When Sri Lanka won the World Cup in 1996 their captain, Arjuna Ranatunga, lost the cheque he had just been presented with at the victory ceremony because someone pickpocketed it from him during the pitch invasion. This time one wondered, for a minute, whether Eoin Morgan was going to lose the World Cup trophy when he disappeared beneath a wave of over‑excited schoolchildren, who started climbing all over him, and each other, to get at it. At one point one of the bigger kids seemed to have wrenched the cup away from him, before someone wisely decided that maybe they should hurry the thing back indoors again.
The players stuck it out for another 10 minutes before someone snapped and the stewards decided to kettle all the kids in a far corner. After that the players took a quarter-lap of honour in front of the few hundred adults who had come down to the ground after the ECB put out an invitation by email late on Sunday night.
There is no point in lying, it seemed a fairly strange, subdued and chaotic way to celebrate one of the great sporting achievements. In 2005, when England regained the Ashes, they marked it with an open-topped bus parade and a party in Trafalgar Square that pulled in almost a quarter of a million. This time, aside from the kids, they had perhaps a quarter of a thousand.

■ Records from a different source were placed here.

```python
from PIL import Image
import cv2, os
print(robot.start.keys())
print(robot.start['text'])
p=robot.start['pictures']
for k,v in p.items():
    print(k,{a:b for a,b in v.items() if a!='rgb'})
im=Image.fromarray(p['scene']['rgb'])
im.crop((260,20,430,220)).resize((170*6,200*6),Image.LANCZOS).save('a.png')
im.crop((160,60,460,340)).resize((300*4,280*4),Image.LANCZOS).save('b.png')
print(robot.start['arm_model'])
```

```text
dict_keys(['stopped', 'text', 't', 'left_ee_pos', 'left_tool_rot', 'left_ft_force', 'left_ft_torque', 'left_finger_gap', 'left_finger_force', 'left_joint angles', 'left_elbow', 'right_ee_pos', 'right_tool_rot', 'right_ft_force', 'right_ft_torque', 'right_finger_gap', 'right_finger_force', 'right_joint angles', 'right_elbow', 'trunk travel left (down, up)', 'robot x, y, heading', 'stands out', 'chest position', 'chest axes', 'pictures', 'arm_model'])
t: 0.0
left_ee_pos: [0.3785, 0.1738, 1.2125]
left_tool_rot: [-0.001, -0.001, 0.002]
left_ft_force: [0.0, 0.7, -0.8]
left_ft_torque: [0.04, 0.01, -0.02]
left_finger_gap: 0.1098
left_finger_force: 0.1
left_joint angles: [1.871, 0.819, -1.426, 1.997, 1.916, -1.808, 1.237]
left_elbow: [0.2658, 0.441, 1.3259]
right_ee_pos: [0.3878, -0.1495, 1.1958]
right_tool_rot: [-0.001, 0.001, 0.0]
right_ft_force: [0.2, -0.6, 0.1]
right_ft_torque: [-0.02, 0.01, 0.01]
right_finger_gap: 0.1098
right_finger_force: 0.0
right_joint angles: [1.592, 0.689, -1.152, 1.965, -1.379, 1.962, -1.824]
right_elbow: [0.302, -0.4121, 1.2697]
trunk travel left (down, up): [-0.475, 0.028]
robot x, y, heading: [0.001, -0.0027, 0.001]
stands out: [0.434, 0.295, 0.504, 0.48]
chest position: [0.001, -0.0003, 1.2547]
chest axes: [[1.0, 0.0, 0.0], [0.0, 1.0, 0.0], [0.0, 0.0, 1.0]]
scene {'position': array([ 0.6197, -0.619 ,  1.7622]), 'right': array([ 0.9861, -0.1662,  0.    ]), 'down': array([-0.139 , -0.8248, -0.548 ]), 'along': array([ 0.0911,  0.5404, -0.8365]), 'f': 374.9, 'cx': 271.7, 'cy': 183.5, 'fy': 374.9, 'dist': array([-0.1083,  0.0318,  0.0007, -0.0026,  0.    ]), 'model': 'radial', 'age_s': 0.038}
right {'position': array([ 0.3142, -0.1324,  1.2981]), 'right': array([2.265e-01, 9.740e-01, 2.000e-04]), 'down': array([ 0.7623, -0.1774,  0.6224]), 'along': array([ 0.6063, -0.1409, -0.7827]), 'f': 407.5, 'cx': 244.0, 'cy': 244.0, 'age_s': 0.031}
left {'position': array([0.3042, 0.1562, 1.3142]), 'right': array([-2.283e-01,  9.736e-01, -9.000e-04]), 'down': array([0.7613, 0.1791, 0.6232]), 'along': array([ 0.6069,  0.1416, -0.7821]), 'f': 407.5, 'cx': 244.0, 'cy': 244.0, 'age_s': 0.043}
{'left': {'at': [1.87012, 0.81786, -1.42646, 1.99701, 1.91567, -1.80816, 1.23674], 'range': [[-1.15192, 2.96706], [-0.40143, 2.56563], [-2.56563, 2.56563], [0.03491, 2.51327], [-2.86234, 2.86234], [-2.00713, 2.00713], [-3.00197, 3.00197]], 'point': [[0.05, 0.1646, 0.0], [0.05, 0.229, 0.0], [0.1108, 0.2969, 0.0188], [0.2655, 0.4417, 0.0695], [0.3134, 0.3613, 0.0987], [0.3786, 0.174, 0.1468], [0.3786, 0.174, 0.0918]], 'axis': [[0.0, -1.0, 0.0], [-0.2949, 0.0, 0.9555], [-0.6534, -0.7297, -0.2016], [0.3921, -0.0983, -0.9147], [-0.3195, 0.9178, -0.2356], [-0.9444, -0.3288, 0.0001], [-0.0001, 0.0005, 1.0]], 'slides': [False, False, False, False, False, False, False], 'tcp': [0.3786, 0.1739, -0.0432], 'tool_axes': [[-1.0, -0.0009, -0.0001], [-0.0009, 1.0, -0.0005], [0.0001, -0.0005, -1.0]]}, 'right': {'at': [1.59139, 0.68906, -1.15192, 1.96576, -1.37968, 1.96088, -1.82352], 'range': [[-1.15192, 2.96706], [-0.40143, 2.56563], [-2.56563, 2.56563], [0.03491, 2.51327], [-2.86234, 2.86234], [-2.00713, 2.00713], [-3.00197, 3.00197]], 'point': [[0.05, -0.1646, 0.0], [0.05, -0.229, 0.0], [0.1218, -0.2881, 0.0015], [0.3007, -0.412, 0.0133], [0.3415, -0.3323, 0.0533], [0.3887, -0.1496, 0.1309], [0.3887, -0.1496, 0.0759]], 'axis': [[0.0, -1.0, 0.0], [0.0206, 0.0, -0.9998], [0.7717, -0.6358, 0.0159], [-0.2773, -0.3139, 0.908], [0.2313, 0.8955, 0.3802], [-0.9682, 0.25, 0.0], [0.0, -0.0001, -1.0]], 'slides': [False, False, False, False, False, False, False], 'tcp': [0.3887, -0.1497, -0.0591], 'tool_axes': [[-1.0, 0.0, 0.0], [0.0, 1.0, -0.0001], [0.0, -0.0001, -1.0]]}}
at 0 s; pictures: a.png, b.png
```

“A very different celebration compared to the one in 2005,” said Ashley Giles, who was involved in both, that one as a player, this as England’s director of cricket. “But the guys coming down here, sharing it with these kids, things like this are how you inspire future generations.”
It felt almost as if the ECB had spent so long planning how to win this World Cup, hiring Trevor Bayliss, rejigging their central contract system, rearranging the county schedules, that they had not stopped to think about what they would do if they did. It turned out that the children were all going to be here anyway for an event that had been arranged by Surrey. They had decided a couple of months ago to throw an after-the-Cup cricket carnival for kids from the local schools and clubs and England were piggybacking on that. The ECB approached them two weeks ago and asked if the team could come along to join in with them.
Silly as it all was, it felt sweet and fitting, too, a small new beginning for a sport that has been in slow decline for the past 14 years, ever since the ECB first shut it away behind a paywall on Sky TV. Amazing as Sunday’s game was, one day on free-to-air TV is not going to fix that. There is a long way to go but maybe here, among all these kids in their blue baseball caps waving their plastic bats and going crazy for their new heroes, screaming, shouting, clamouring, yammering over Ben Stokes, Jos Buttler, Jofra Archer, Adil Rashid and the rest of them, there were the seeds of the revival.
Joe Root seemed to think so. “It shows it’s a growing game and we’re doing everything we can to widen the reach of it,” he said. “As a team we talk a lot about how we want to leave the game in a better place when we finish. And I feel like the way we’ve gone about things in this World Cup has, hopefully, done that, like we’ve given these children an opportunity to see what we’ve achieved and want to go on and emulate it for themselves. I was 14 years old when I watched that 2005 Ashes series and it was hugely inspiring for me. Hopefully, we can do something similar for the next generation now.”
There are questions whether the ECB’s new competition, The Hundred, which will dominate the 2020 season, is going to be the best way to build on whatever surge of interest the sport enjoys this summer. But its CEO, Tom Harrison, did not want to front up and answer them right now, even though he was milling around on the outfield.
Giles did, though. “It is how it is,” he said, when he was asked how he felt that 50-over cricket was going to be marginalised next season. “Next year is really exciting and our focus will move towards 20-over cricket much more, because there are two T20 World Cups coming up, so for us having the preparation period of playing the T20 Blast and The Hundred is probably much more suited for what we’re taking on. And wouldn’t it be great if we could go and win that, too?”
Who knows, if they do, maybe the ECB will throw a proper party for them, too.